Sans correction crédible, le risque de tensions sur les spreads, de perte de flexibilité et de dépendance accrue aux créanciers non-résidents s’accentue.
Les élections de 2027 marqueront un moment de vérité budgétaire pour la France.
Hervé Hannoun
Marc Touati a raison d’être préoccupé par ce taux de 57,5% de notre dette publique détenue par les non résidents.
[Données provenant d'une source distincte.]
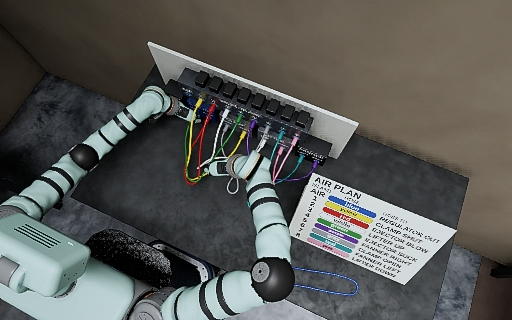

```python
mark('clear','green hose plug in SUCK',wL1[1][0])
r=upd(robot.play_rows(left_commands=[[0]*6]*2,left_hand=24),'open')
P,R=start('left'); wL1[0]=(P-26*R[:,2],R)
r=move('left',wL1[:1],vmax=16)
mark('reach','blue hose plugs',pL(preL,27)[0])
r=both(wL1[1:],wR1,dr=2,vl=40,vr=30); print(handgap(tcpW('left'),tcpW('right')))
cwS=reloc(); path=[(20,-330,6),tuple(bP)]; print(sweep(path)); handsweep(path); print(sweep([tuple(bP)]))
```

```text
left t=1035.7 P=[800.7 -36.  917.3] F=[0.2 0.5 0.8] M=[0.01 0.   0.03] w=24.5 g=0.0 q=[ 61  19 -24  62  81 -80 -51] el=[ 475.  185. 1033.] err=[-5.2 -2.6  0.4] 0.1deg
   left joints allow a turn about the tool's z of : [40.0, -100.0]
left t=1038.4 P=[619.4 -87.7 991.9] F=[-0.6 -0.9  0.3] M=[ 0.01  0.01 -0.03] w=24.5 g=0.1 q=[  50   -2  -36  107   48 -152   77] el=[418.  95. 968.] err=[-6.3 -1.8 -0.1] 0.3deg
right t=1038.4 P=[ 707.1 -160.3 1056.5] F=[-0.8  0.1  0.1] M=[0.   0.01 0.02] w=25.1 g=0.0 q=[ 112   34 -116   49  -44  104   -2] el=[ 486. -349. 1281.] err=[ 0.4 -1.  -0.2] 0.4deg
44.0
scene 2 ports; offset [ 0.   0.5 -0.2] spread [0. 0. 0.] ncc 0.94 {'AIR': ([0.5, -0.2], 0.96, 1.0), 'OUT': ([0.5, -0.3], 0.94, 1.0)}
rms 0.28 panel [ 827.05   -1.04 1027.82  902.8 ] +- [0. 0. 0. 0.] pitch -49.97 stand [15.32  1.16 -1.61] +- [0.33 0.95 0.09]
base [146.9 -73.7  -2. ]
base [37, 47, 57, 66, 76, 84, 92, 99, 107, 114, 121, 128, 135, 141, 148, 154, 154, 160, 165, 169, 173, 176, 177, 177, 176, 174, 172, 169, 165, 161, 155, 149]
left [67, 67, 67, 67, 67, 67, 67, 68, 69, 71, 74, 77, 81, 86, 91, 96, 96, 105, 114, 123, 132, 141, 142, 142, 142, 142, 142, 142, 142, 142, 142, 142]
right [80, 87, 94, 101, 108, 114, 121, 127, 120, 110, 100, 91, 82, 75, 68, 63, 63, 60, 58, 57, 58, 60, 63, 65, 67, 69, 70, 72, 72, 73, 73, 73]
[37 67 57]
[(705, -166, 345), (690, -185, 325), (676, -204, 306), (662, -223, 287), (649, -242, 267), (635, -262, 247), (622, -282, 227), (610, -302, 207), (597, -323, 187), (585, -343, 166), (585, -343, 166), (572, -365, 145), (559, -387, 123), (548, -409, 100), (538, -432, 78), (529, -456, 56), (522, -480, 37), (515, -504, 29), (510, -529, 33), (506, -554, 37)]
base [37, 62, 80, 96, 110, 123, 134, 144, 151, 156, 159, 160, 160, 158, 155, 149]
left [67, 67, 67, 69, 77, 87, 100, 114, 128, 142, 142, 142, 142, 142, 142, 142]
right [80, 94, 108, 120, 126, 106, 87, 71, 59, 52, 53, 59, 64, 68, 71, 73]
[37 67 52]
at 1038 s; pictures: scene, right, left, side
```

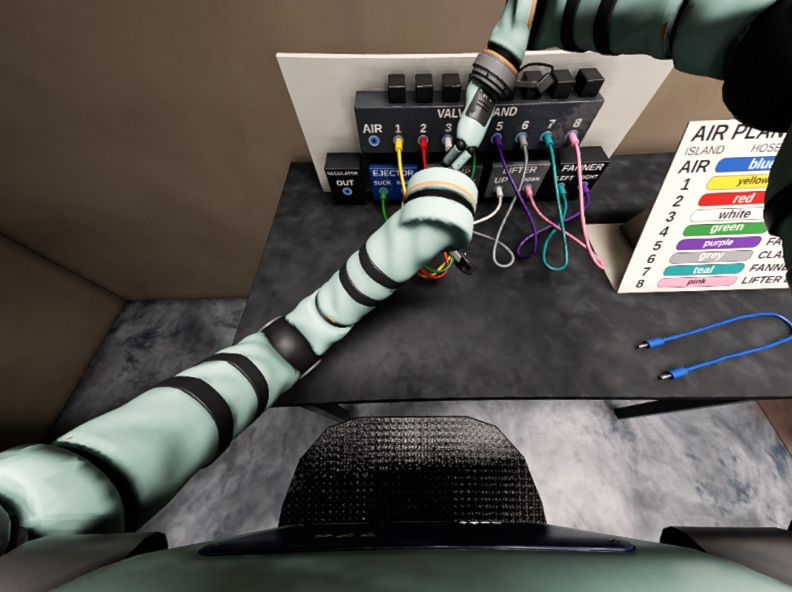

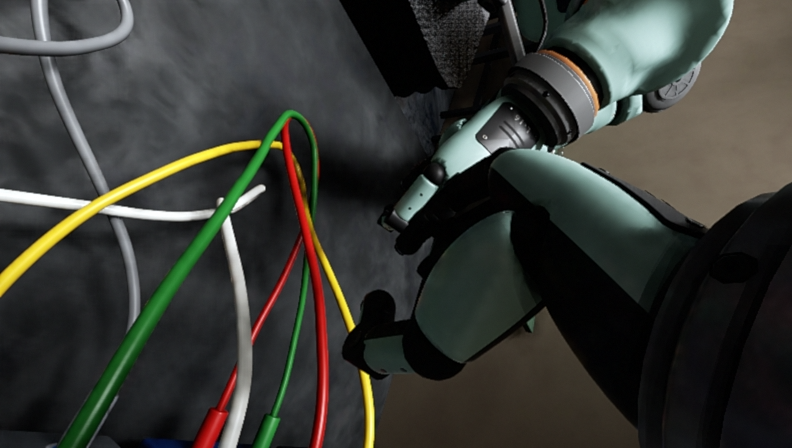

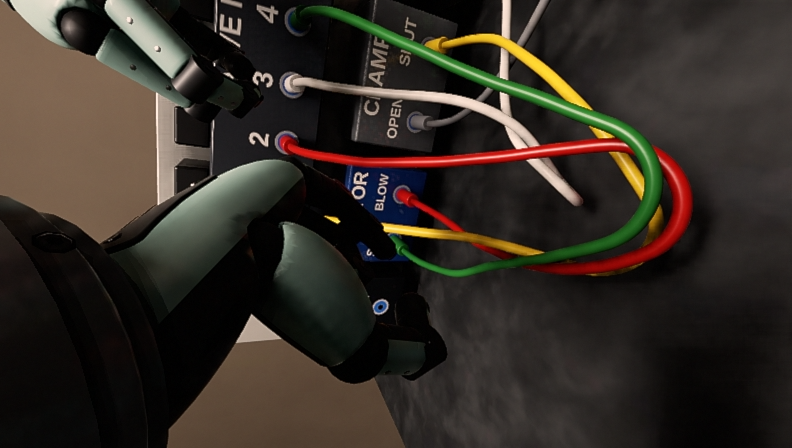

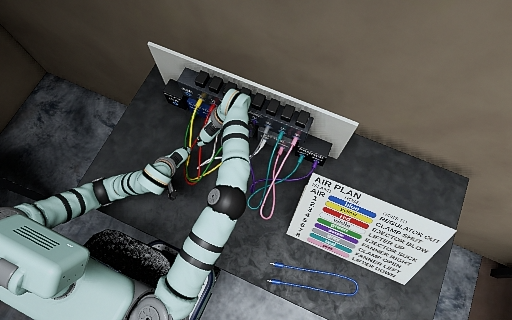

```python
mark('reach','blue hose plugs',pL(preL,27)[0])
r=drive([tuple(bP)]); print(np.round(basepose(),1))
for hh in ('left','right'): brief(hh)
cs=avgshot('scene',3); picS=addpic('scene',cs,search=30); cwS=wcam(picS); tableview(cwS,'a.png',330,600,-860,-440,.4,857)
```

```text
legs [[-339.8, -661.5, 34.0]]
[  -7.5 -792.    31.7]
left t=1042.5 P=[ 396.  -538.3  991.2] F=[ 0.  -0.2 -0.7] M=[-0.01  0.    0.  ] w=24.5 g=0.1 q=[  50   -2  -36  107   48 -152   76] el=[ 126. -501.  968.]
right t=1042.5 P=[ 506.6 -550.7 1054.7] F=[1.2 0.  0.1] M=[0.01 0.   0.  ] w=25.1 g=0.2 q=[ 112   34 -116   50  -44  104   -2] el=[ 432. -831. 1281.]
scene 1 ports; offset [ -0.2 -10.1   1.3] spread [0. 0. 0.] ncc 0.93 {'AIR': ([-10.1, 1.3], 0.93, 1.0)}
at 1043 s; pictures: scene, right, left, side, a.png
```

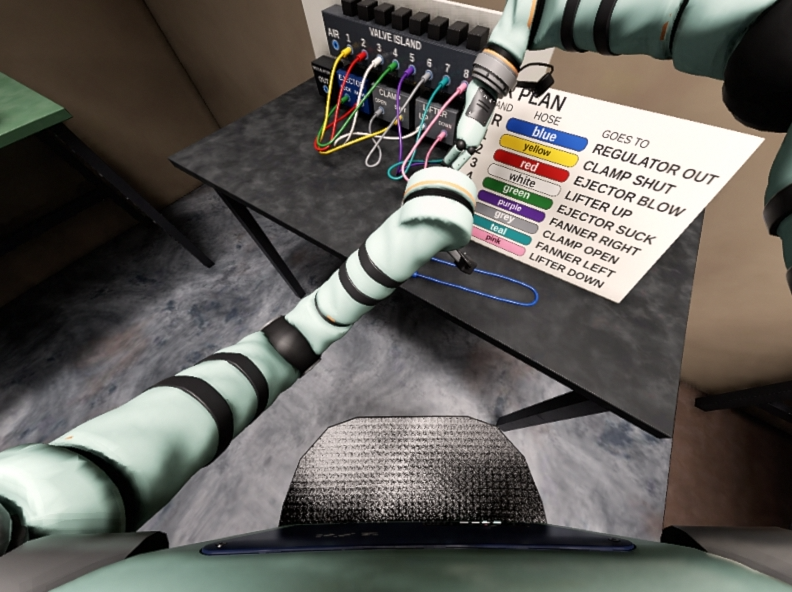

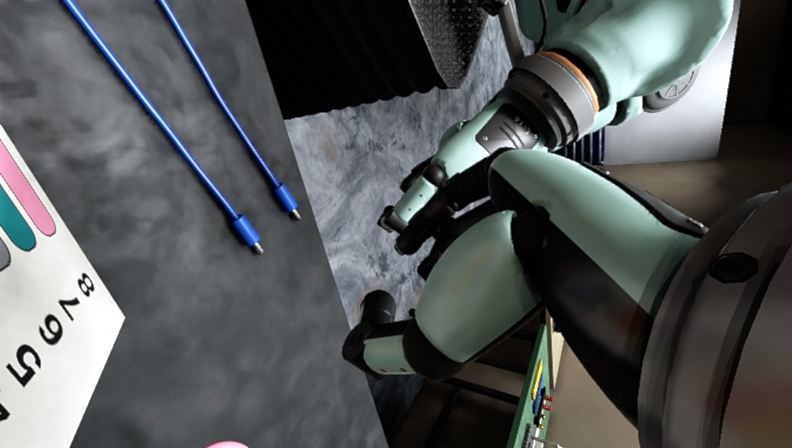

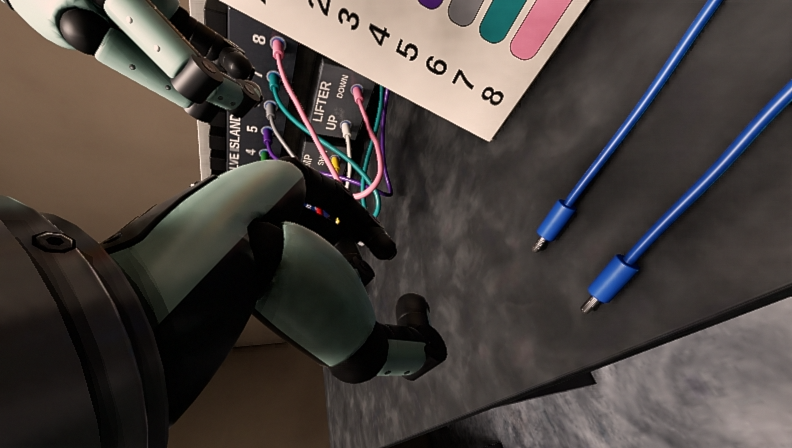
Ce taux avait pu artificiellement être ramené en dessous de 50% en 2022 du fait des achats massifs de dette française par la BCE/Eurosystéme au titre du “quantitative easing” conduit de 2014 à 2022 par Mario Draghi puis ChristineLagarde.
Ainsi dans la rubrique “autres français” du “camembert” (22%) pourrait se trouver, SAUF ERREUR DE MA PART, une grande partie des quelques 600 milliards de titres publics figurant au bilan 2025 de la Banque de France (BdF) sous la mention “titres détenus au titre d’opérations de politique monétaire”.
Il serait à cet égard souhaitable que la rubrique “autres français” soit ventilée entre les titres directement détenus par des particuliers français (un montant probalement trés faible) et les titres de la dette publique détenus par la BdF au titre des opérations de politique monétaire de la BCE.
Il est à craindre que, à mesure que la BCE/BDF rembourseront les titres détenus au titre des opérations de politique monétaire non conventionnelle des années 2014/2022, ce remboursement aura pour effet ,toutes choses égales par ailleurs, de faire monter encore (vers les 75% ?) le taux déjà préoccupant (57,5%) de détention de la dette publique française par les non-résidents.
Il faudra absolument éviter ce risque notamment en réduisant dans les prochaines années la dette publique trés excessive accumulée depuis 2019 et en présentant si possible dés 2027 un budget respectant la limite de déficit (perdue de vue) de 3% du PIB.